Me acuerdo de que de repente la luz cruda del día naciente me deslumbró y de que inmediatamente después mis ojos aterrados descubrieron otros ojos clavados en los míos, en los que el cansancio rivalizaba con el abatimiento. Una larga hilera ininterrumpida de niños, mujeres y ancianos ondeaba tras la estela del camión bloqueando la carretera, obligando la interminable ola silenciosa a dividirse en dos al acercarse al vehículo inmovilizado. Unas mujeres andaban despacio, hundiéndose bajo el peso de bultos atados con prisa, con un niño en brazos y otro enganchado a su ropa, arropados en unos irrisorios harapos atravesados por un cierzo silbante y glacial. Una anciana empujaba una carretilla en el que se apilaban en desorden una maleta sin asa, unos sacos regordetes y repletos y un niño encogido sobre viejos trapos sucios. Un chiquillo seguido por un hombre que claudicaba apoyado en una muleta aguijoneaba un burro que penaba bajo su carga. Hasta lo más lejos que alcanzaba la vista, el mismo desfile de seres andrajosos, ateridos de frío y de cansancio, iba repitiéndose infinitamente, y todas las caras mostraban un idéntico sentimiento de desamparo y de ruina. Me estremecí. No era sino un presentimiento pero ahora sé que, más que avanzar hacia un destino prometedor, en realidad ellos y yo no hacíamos más que intentar huir urgentemente de cercanas y terribles calamidades que de ningún modo pudiéramos salvar.
Nos mandaron bajar del camión y acompañados por los otros ocupantes del vehículo fuimos a insertarnos en aquella marea humana. Andábamos en silencio. No entendía el motivo de aquel vagabundeo pero no me atrevía a preguntárselo a mi madre. A veces aminorábamos el paso: un caballo muerto obstaculizaba la carretera, un anciano hundido por el llanto se negaba a levantarse del sitio que ocupaba en la cuneta helada. Más lejos en el medio del camino, se había plantado un joven con un niño perdido a hombros y detenía a los caminantes con la esperanza irrisoria de topar con sus padres. Pasé delante de ellos sin atreverme a levantar los ojos hacia el desgraciado niño alelado, e imperceptiblemente apreté más los dedos de mi madre y tu cuerpecito de trapo.

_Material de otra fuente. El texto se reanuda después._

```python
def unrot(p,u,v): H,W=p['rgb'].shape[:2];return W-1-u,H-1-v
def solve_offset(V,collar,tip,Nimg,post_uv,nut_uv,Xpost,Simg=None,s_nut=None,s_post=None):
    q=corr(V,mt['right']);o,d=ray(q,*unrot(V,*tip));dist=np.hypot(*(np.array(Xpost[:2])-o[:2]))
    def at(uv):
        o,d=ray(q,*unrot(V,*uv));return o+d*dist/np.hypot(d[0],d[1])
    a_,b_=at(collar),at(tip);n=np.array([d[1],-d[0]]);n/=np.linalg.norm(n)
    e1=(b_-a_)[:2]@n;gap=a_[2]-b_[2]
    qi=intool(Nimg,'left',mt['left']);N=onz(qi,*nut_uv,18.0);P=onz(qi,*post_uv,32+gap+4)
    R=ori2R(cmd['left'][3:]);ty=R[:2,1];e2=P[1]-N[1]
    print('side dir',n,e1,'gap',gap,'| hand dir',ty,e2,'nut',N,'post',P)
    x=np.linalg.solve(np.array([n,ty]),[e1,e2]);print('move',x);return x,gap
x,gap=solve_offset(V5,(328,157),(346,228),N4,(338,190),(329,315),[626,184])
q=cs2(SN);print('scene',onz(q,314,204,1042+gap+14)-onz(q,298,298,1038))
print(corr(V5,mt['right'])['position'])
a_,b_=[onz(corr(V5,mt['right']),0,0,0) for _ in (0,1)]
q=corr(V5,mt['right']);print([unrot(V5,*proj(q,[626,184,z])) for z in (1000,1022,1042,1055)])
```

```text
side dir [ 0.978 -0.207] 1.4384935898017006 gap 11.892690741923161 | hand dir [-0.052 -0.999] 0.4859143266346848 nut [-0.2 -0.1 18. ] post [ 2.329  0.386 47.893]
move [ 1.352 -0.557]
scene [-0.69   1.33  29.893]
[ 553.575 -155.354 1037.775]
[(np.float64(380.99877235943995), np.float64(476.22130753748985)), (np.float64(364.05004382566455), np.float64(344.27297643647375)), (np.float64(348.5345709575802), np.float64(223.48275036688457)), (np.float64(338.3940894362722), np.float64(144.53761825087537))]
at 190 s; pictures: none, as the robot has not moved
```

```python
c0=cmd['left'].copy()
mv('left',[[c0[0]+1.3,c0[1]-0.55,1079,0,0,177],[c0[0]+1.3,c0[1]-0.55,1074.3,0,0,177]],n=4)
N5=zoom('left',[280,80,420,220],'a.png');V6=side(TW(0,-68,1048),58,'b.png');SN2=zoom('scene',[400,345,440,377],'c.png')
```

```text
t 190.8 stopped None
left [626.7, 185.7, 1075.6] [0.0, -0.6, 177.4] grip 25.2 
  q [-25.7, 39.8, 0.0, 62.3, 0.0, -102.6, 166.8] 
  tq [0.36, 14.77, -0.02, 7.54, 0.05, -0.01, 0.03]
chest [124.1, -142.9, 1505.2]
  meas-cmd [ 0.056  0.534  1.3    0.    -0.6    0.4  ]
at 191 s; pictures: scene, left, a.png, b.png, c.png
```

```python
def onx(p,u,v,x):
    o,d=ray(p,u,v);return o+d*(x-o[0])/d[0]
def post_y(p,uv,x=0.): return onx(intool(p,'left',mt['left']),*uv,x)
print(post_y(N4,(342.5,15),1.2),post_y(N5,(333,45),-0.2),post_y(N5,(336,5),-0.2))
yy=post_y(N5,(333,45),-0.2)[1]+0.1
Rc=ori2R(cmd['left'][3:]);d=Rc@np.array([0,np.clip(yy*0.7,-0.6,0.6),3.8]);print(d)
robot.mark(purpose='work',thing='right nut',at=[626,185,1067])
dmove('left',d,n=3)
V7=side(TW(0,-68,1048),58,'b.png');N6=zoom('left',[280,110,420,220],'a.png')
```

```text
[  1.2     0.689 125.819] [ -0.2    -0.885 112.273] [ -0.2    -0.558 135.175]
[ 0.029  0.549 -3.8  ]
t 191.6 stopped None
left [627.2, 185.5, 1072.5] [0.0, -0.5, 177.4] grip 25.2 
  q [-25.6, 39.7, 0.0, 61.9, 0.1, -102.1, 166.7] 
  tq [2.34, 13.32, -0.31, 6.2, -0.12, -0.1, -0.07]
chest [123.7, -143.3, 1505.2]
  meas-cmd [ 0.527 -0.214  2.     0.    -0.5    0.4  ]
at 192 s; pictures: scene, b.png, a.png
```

¡La felicidad! Cuán poco tiempo necesité para entender, Felicia, que esta insignificancia impalpable es muy poca cosa. Apenas se siente una colmada de felicidad que ya se le escapa. Pasados los años, me parece que al evitar cambiar una mirada con aquel niño desamparado, tuve el engañador y egoísta reflejo de querer salvar mi insignificante parte de confort personal. El frío que nos atenazaba, el hambre que no dejaba de acosarnos, el cansancio que se apoderaba de nuestros cuerpos doloridos por aquella marcha forzada no disminuían en nada la inquebrantable fe que depositaba en mi madre. Bastaba con sentir el calor que su mano comunicaba a la mía para tener la tranquilizadora certidumbre que nada vendría a romper este lazo tan frágil. Obviamente ya no era la felicidad pero la niña de seis años que era no tenía más remedio que fiarse a ciegas de su madre y de su inmensa capacidad, de la cual no dudé ni un solo instante, para restaurar aquella magia. ¿Cómo hubiera podido imaginar que mi alma de niña muy pronto no tendría para alegrarse sino escasos recuerdos que el tiempo iría royendo hasta borrarlos por completo de mi memoria? A veces me culpo de no haber sabido saborearla más. Pero la felicidad no se deja domar por la conciencia.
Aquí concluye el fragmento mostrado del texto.